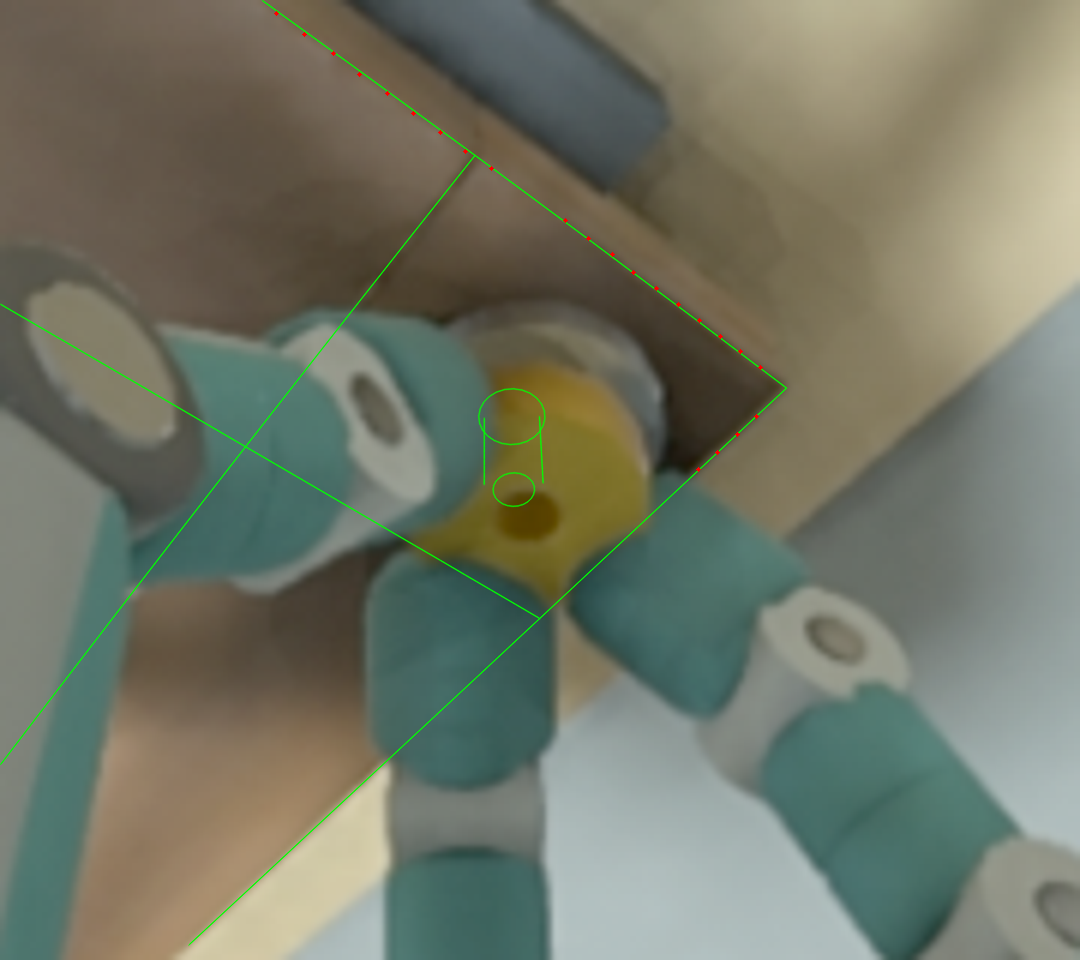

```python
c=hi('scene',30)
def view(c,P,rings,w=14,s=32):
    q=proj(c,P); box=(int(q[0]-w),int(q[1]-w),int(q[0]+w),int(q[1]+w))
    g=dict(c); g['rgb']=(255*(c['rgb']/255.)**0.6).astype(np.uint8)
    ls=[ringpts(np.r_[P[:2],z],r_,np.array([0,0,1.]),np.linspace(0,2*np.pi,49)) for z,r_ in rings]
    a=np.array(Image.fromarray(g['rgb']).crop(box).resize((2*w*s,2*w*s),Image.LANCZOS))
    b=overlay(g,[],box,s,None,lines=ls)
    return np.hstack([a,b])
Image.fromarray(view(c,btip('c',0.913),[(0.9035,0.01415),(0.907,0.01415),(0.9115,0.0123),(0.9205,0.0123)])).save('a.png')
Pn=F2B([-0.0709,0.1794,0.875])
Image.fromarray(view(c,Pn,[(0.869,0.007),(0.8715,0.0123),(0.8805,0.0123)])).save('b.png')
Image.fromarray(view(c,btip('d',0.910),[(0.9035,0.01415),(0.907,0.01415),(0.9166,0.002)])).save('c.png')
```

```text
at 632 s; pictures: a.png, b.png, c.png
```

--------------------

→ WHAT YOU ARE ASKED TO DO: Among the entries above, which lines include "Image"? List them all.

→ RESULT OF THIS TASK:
    a=np.array(Image.fromarray(g['rgb']).crop(box).resize((2*w*s,2*w*s),Image.LANCZOS))
Image.fromarray(view(c,btip('c',0.913),[(0.9035,0.01415),(0.907,0.01415),(0.9115,0.0123),(0.9205,0.0123)])).save('a.png')
Image.fromarray(view(c,Pn,[(0.869,0.007),(0.8715,0.0123),(0.8805,0.0123)])).save('b.png')
Image.fromarray(view(c,btip('d',0.910),[(0.9035,0.01415),(0.907,0.01415),(0.9166,0.002)])).save('c.png')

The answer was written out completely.